Like all influenza outbreaks, the potential of the H5N1 virus is invariably compared with the Spanish flu of 1918 which, as Professor Pennington warns us, killed 40 million people around the world. If flu could do that in 1918, goes the theory, how much more easily could it spread now that we are all constantly buzzing around the world on aeroplanes and we import so much more of our food and goods from distant countries? The answer is almost certainly that the Spanish flu would cause a fraction of the deaths now than it did in 1918. Then, constitutions were weakened from four years of war and by the insanitary conditions which followed it. Then, most victims were left to suffer at home; nowadays they would swiftly be removed to hospital and kept in isolation conditions. To believe that a virus would be capable of killing as many people in 2005 as one did in 1918, it is necessary to believe that there has been no improvement in palliative care in the meantime.

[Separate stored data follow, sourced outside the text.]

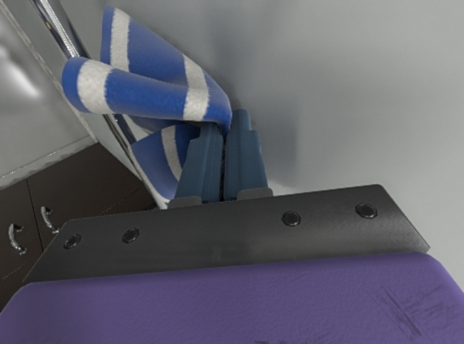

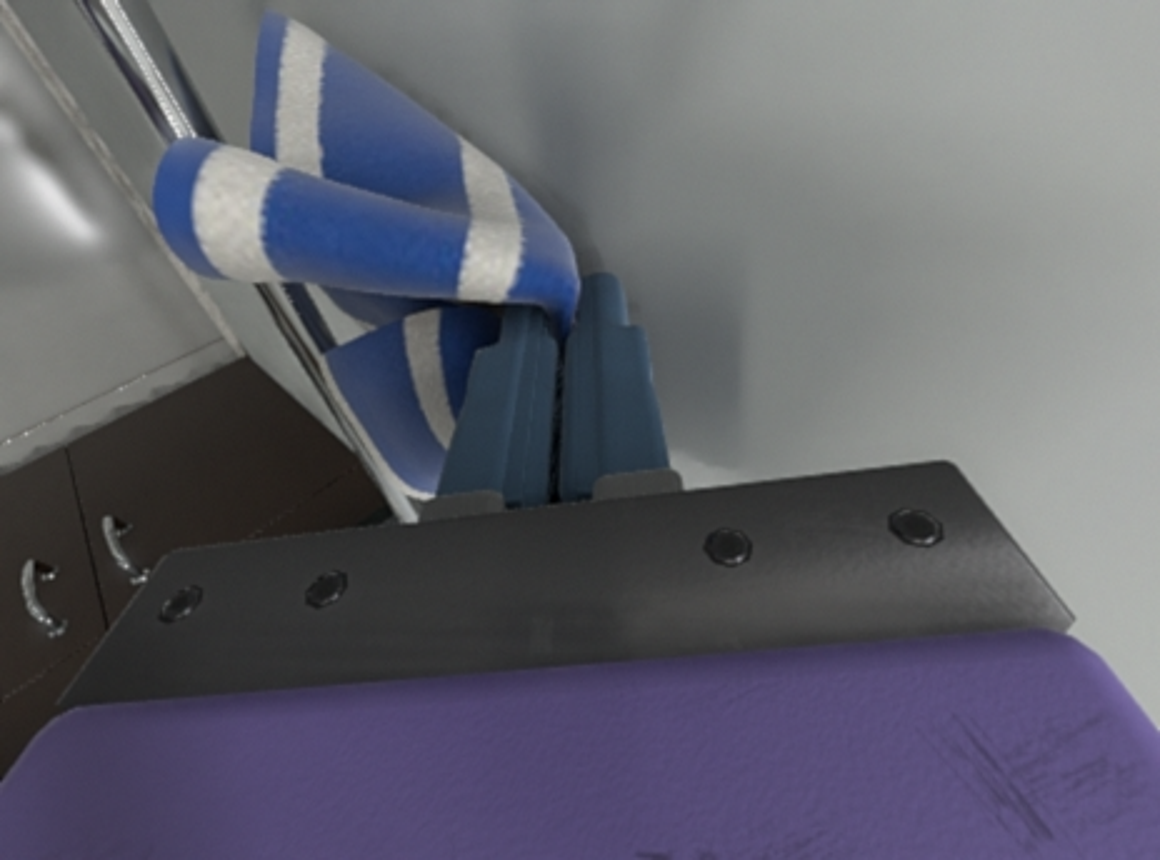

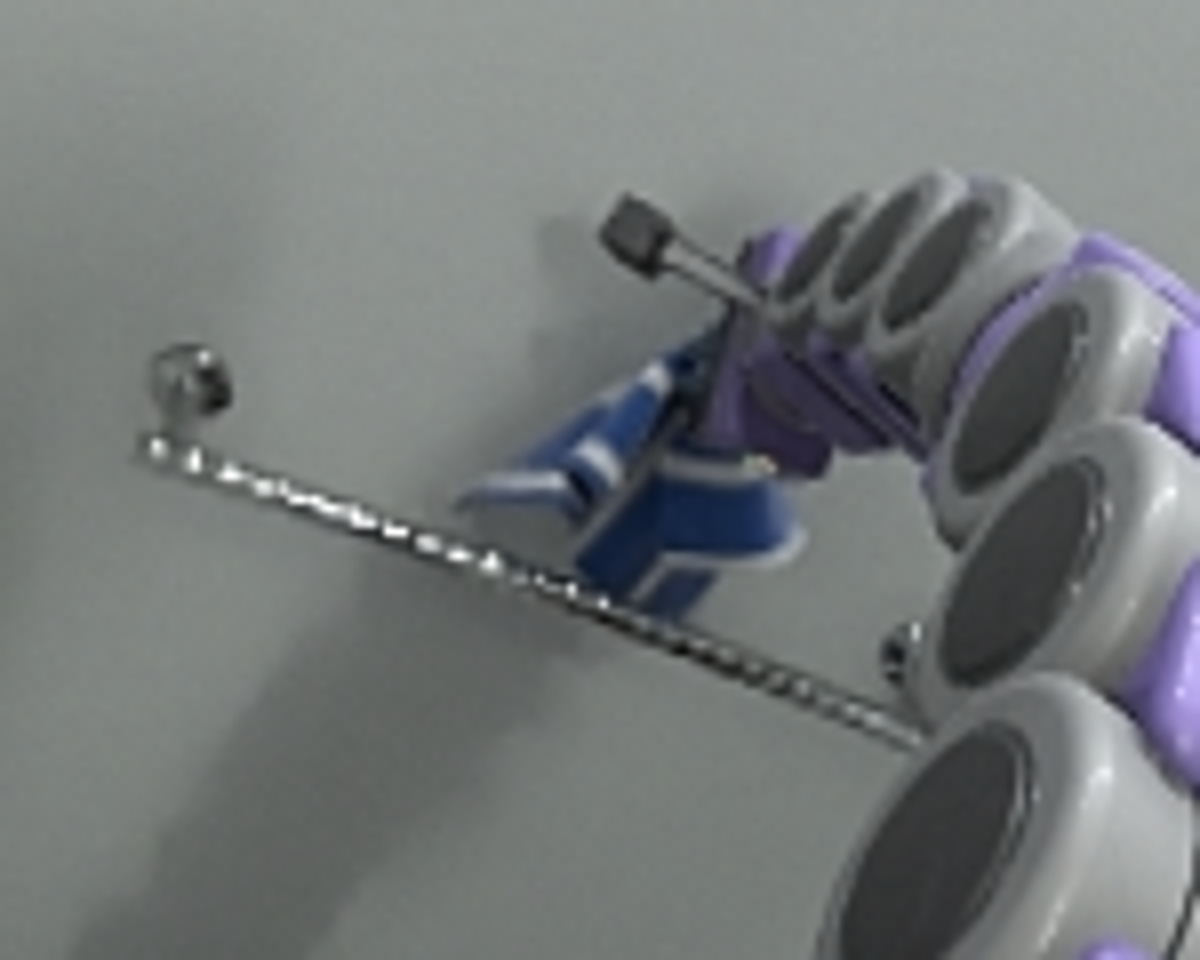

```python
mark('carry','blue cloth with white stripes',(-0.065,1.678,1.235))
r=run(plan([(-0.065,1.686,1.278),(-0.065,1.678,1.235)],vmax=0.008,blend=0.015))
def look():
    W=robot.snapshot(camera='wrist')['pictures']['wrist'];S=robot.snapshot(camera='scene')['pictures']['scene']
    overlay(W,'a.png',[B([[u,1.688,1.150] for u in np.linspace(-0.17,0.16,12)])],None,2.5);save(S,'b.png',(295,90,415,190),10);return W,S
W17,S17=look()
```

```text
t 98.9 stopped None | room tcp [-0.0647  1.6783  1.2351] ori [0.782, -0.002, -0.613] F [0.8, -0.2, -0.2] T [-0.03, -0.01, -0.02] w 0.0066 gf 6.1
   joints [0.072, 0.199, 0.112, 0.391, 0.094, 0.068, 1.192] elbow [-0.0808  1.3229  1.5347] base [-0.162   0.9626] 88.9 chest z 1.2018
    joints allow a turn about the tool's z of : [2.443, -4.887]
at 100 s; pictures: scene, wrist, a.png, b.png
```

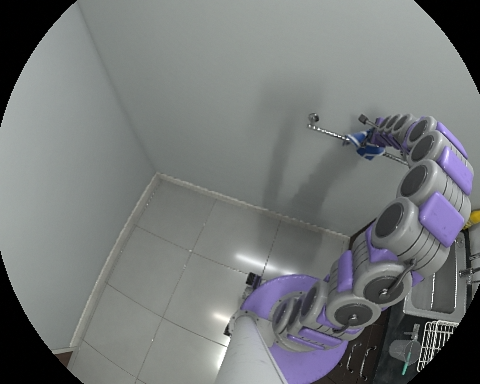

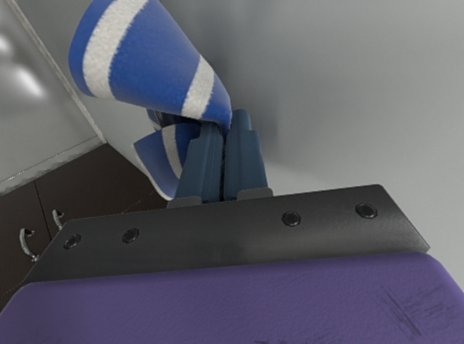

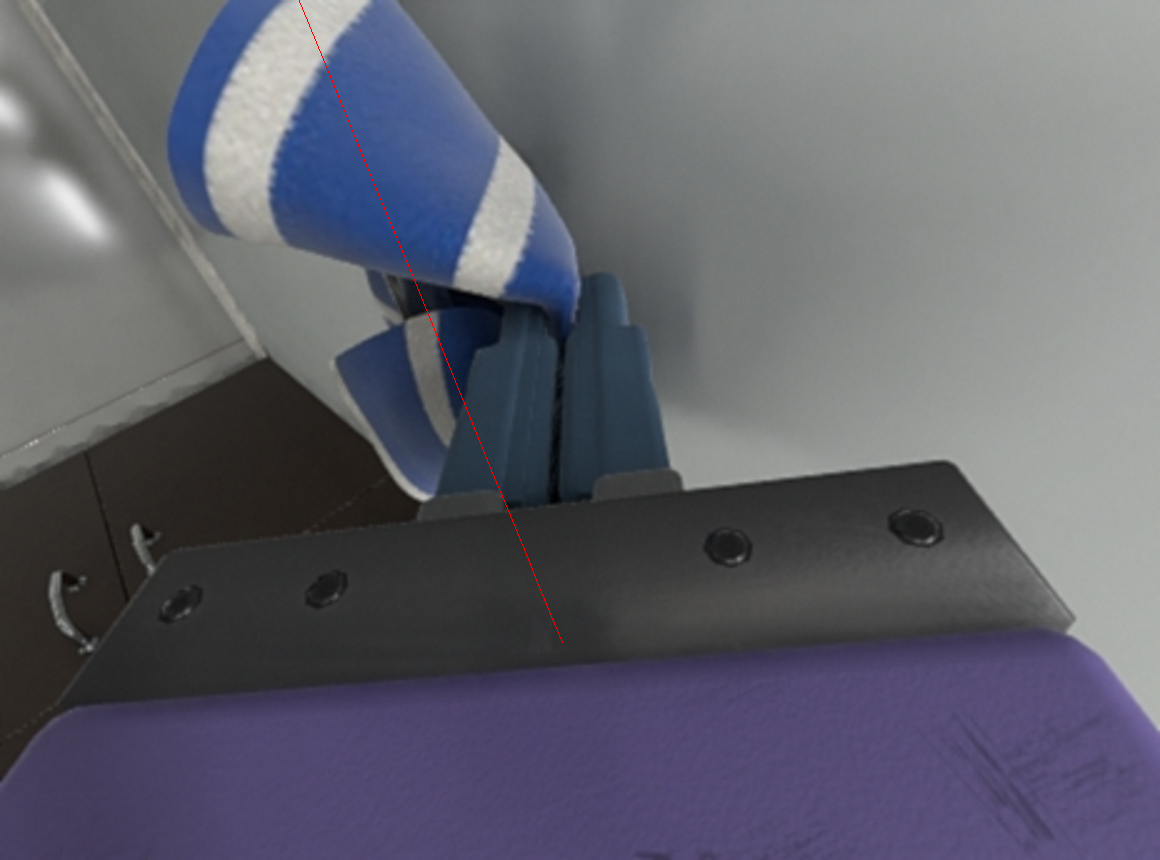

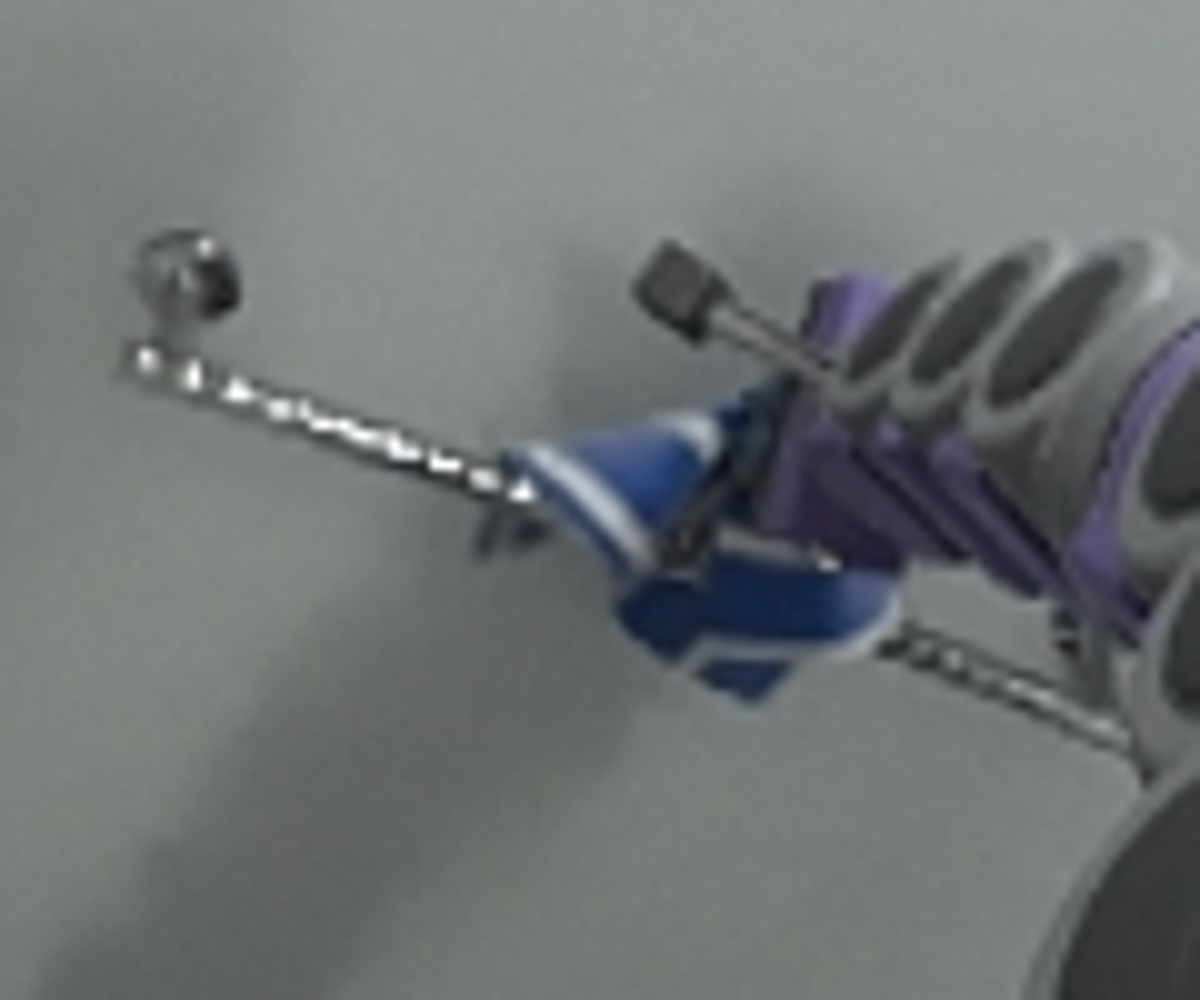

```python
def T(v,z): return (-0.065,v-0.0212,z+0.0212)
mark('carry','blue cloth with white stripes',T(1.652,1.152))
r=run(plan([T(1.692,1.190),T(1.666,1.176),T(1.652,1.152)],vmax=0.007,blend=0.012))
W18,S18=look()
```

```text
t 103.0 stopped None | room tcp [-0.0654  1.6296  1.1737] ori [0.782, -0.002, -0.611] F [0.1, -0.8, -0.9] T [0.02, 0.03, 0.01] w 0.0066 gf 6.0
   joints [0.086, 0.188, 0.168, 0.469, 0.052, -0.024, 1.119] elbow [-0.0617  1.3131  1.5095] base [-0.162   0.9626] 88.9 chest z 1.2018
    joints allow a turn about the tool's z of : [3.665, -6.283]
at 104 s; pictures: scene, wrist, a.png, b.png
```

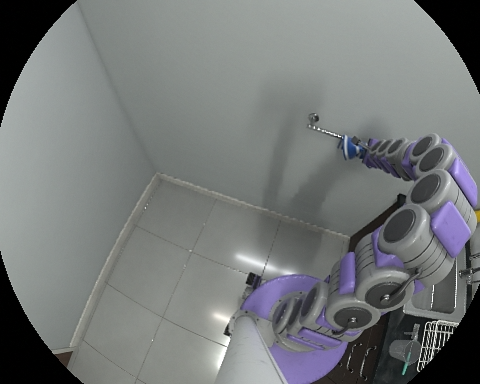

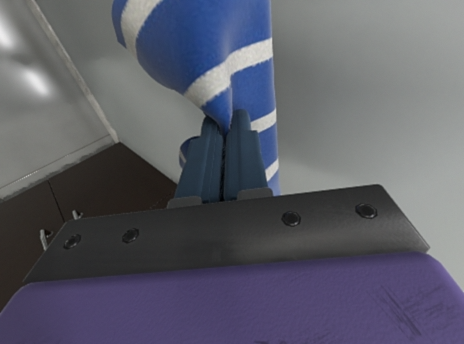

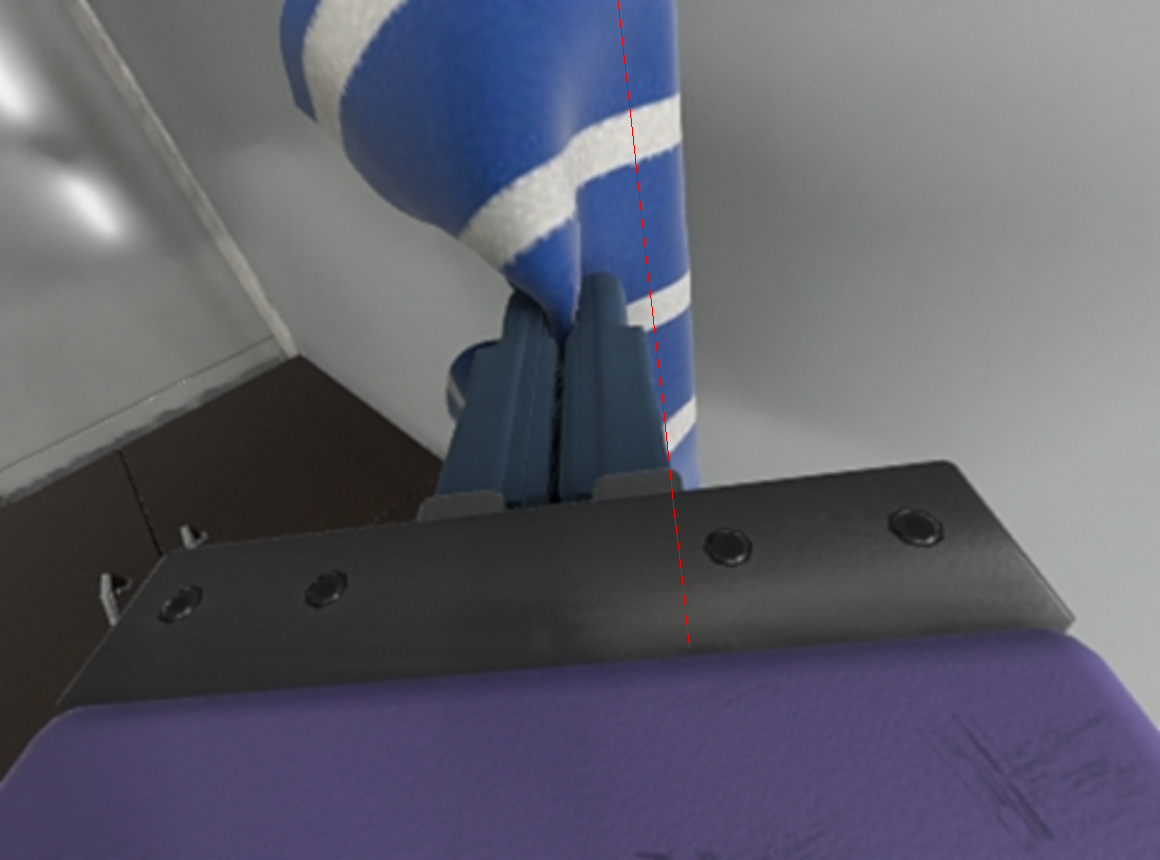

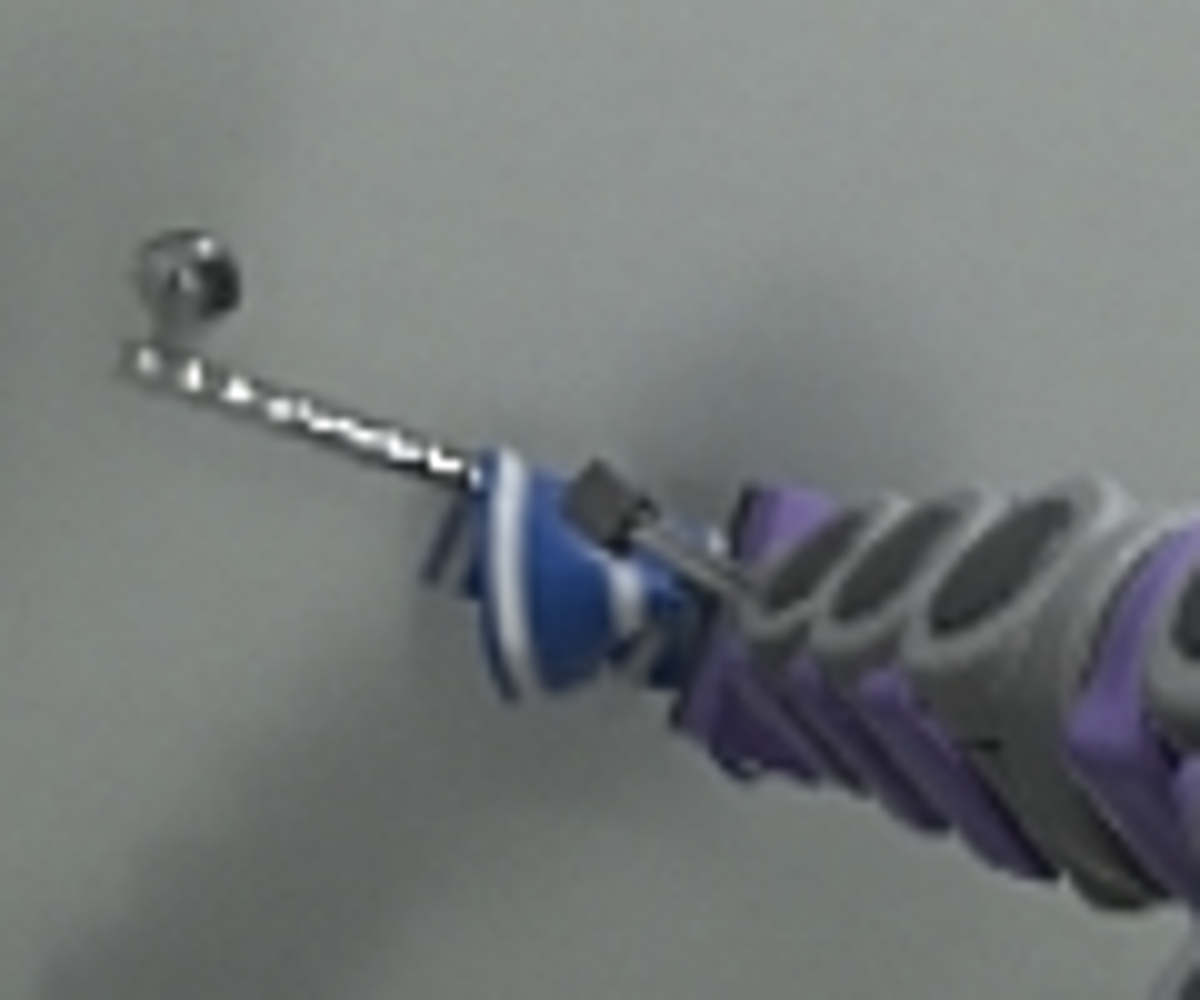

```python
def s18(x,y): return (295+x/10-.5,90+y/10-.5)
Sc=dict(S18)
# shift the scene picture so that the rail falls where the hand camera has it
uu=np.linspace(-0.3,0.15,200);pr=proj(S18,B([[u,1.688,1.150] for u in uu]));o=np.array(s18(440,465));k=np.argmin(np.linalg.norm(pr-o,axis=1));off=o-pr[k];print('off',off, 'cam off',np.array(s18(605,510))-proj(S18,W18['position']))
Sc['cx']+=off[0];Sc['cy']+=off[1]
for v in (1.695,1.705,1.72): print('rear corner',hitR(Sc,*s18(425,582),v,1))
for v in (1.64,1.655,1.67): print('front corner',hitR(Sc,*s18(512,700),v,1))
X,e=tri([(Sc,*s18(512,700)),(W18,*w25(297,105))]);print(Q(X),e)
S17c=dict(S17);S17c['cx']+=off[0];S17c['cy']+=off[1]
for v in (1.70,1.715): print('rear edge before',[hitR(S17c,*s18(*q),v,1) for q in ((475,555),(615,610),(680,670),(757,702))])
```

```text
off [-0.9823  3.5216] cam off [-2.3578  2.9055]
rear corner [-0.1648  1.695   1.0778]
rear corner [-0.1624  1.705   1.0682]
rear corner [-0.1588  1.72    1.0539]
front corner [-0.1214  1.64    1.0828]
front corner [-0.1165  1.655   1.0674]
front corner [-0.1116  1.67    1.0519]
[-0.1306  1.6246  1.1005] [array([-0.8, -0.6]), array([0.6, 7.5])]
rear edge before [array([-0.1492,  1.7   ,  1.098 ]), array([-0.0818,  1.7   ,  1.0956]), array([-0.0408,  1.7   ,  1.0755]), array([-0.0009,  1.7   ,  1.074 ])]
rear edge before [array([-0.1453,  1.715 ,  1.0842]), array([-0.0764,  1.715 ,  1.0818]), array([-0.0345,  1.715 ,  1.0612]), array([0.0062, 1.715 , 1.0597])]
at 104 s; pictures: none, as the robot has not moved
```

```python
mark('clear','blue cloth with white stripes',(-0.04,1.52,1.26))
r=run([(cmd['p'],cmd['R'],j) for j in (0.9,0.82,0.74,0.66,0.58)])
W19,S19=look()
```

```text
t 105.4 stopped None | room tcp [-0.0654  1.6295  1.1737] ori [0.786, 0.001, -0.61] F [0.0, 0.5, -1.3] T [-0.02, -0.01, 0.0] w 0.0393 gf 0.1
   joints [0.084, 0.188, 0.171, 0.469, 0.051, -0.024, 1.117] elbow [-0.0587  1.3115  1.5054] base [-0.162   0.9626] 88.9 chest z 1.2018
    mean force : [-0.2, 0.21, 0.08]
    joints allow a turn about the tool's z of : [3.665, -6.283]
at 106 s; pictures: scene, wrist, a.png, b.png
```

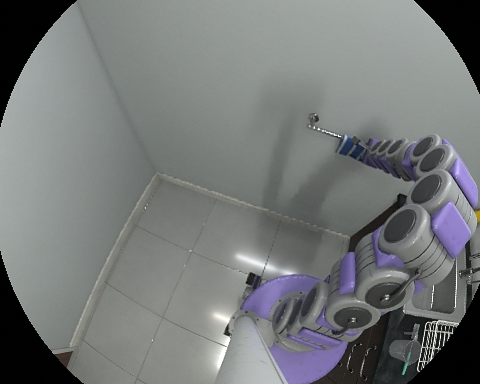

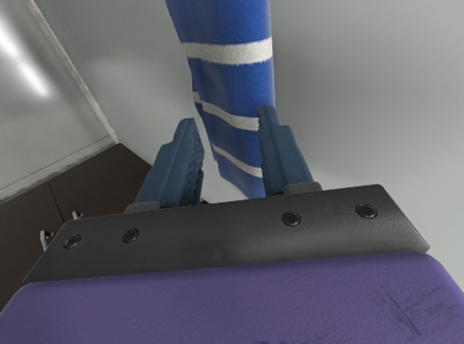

It isn’t wrong for the government and its agencies to make contingency plans for every conceivable catastrophe. But why the sudden release of information relating to one particular scenario: that of a human strain of bird flu? One doesn’t want to sound like a conspiracy theorist huddled over a computer in backwoods Nebraska, and I am sure it is only a coincidence that the European Commission last week staged an ‘emergency summit’ of veterinary officers in Brussels to discuss the threat of bird flu reaching Europe from China, at the same time as its trade commissioner Peter Mandelson was under pressure for his new quota system for Chinese textile imports, which has led to millions of bras and sweaters being blocked in warehouses, prohibiting them from being sold to the public. But it is jolly convenient, isn’t it, when you are pursuing a bungled protectionist policy, that along should come a disease scare which might be expected to put shoppers off buying the banned goods? Are you really sure you fancy a vest from China, somebody seems to be telling us, when it might have been sewn together by the leathery fingers of a chicken farmer’s wife in Qinghai province?

It is hard to come to any other conclusion but that much of the fear over bird flu, like Sars before it, is really just the latest version of the yellow peril: a phobia of all things Chinese. It is protectionism in disguise. We fret about the deadly threat of viruses sweeping in from the Far East, but what we really fear are cockle-pickers and cheap bras.